Mauvaise surprise sous le capot

Depuis que le rapprochement s’est opéré à l’hiver dernier, des problèmes auraient été identifiés par les équipes de Bernard Arnault. D’abord, en ouvrant le capot des comptes de Tiffany, LVMH se serait interrogé sur la nature de certains contrats, notamment les baux commerciaux des boutiques qui dégraderaient fortement le modèle économique du joaillier.  
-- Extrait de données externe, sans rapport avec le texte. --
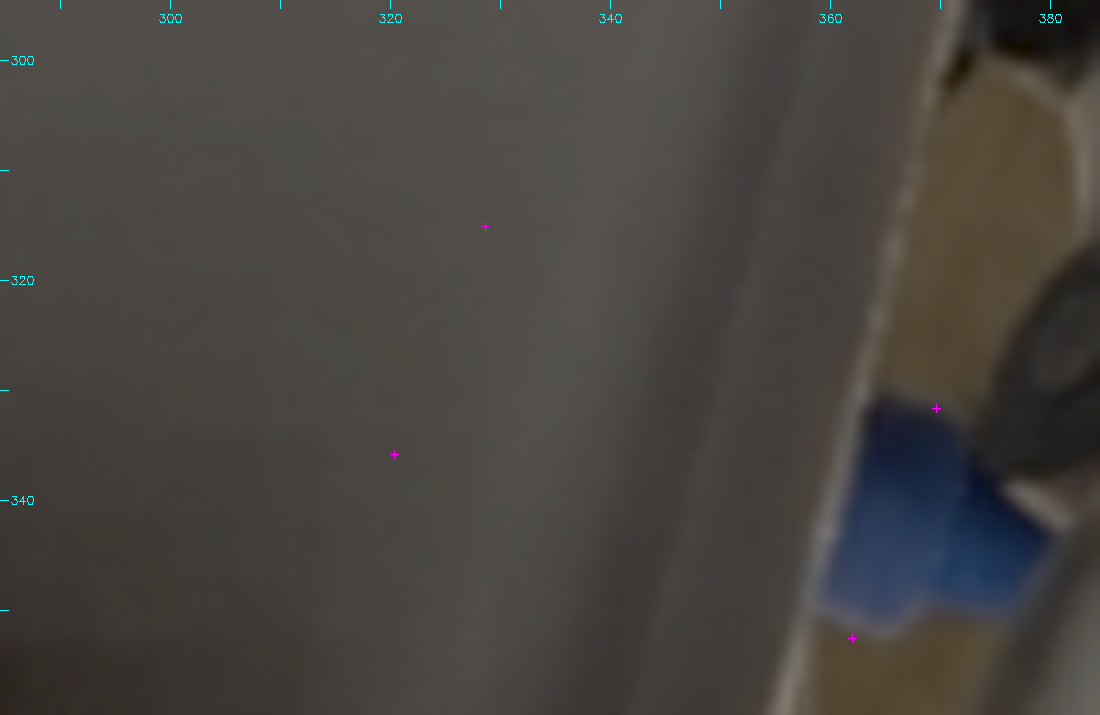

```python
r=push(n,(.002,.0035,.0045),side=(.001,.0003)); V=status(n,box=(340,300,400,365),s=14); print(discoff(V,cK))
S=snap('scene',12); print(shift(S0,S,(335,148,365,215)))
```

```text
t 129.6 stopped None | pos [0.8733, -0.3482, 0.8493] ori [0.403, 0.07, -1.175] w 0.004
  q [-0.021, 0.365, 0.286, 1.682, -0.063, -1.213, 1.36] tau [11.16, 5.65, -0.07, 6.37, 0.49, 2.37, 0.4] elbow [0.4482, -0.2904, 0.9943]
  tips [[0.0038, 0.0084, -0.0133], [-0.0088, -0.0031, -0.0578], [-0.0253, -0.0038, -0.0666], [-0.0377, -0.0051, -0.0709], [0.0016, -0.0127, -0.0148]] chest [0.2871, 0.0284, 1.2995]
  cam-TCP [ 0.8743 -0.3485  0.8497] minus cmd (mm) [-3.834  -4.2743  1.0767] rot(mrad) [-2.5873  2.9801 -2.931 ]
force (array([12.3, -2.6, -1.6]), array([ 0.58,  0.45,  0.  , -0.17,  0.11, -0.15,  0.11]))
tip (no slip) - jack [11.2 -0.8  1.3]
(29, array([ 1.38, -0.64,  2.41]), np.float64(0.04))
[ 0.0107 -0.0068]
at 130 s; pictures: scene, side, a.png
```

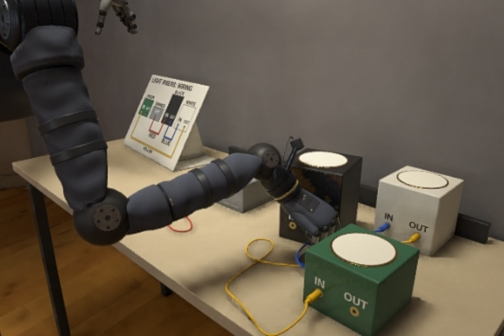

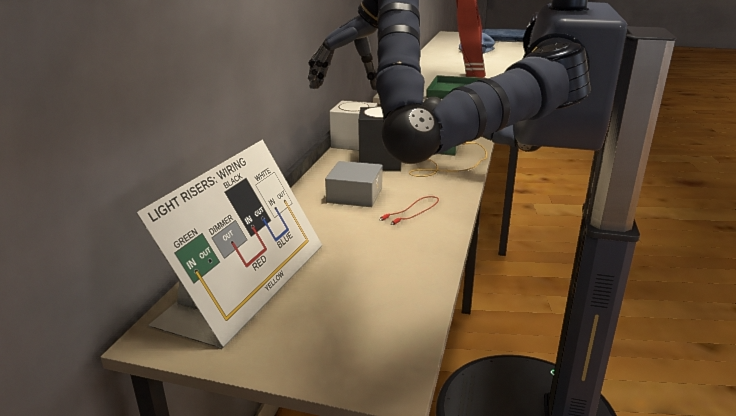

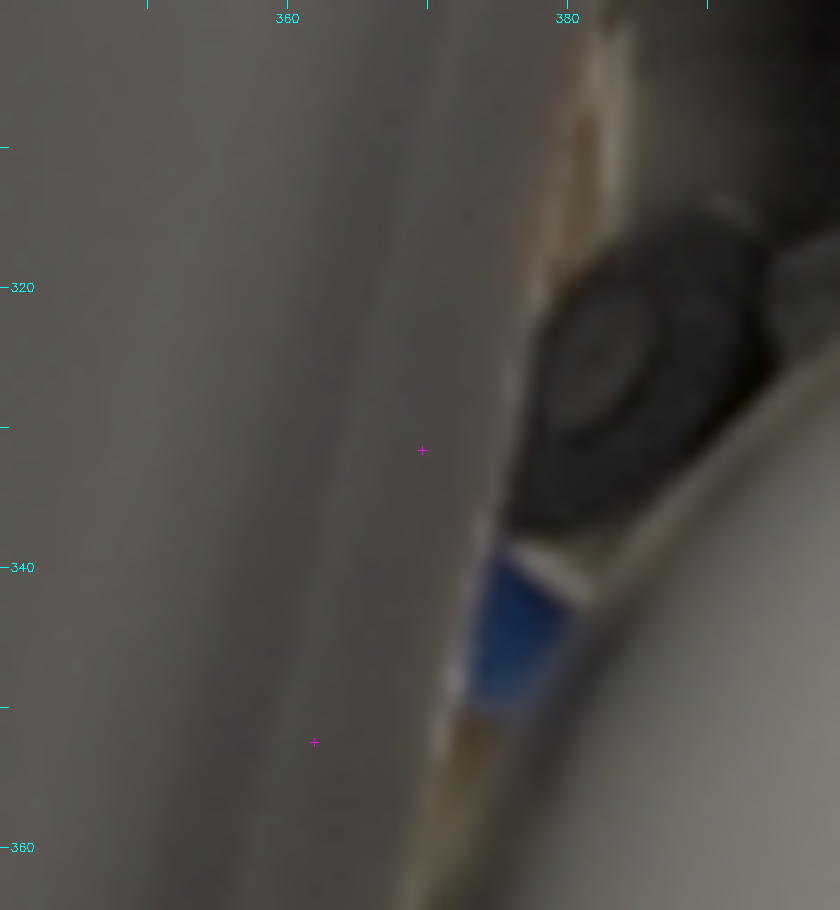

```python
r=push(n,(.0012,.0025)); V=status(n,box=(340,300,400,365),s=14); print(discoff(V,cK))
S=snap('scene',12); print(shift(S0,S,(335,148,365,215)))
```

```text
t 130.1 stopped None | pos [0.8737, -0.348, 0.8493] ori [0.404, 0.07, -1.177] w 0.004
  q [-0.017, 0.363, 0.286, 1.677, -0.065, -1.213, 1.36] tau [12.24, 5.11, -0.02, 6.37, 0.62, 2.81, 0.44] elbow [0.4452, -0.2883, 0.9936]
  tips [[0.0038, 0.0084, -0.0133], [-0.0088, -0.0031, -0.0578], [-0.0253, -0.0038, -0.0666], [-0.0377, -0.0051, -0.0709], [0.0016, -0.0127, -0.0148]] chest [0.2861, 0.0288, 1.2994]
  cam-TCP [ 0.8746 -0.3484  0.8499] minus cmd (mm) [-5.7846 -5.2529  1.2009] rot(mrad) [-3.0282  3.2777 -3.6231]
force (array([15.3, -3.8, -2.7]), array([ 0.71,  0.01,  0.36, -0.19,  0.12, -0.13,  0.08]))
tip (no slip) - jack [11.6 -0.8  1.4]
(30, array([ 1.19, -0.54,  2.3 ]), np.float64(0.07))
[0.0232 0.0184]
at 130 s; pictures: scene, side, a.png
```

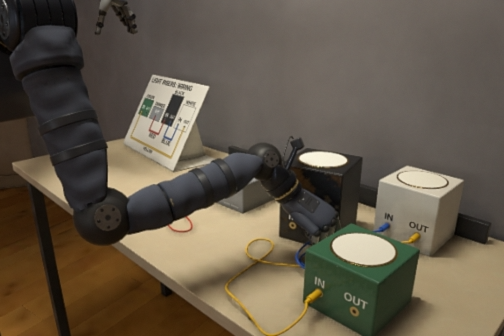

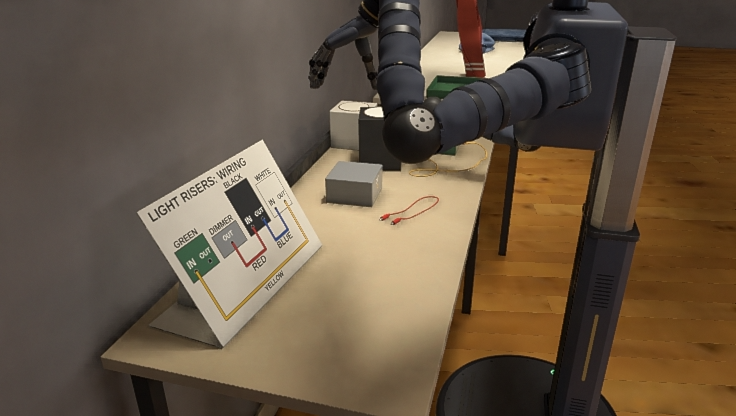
Un autre frein majeur touchait l’actionnariat et le management. La direction de Tiffany est très éloignée du profil de LVMH. Pas de famille historique à la barre mais une dizaine de fonds d’investissement aux manettes (Vanguard Group, Qatar Investment Authority, Lone Pine Capital, JP Morgan Investment…), pas de patron emblématique avec qui créer une relation étroite, la direction tricolore aurait même observé au fil des mois une baisse de motivation de la part des managers américains, ces derniers pouvant légitimement être inquiets de ne pas faire partie de l’aventure future.  

« Les deux cultures ne se sont pas rencontrées et LVMH a fini par se dire qu’il fallait faire autre chose de leurs 16 milliards d’euros », explique un observateur avisé. « C’est vrai que l’on ne sentait pas beaucoup d’engagement de la part des deux camps depuis le début de la crise sanitaire. Les deux secteurs n’ont absolument pas les mêmes enjeux, mais si l’on compare à l’autre mariage en cours entre PSA et Fiat, c’est flagrant. On n’a jamais perçu cette volonté de travailler ensemble pour surmonter le coronavirus », ajoute Arnaud Cadart.  

Vu la tournure explosive que prend le dossier, sur le plan juridique avec des attaques croisées, mais aussi géopolitique avec l’intervention du Quai d’Orsay, plus personne sur le marché ne croit aujourd’hui que le mariage puisse encore être sauvé.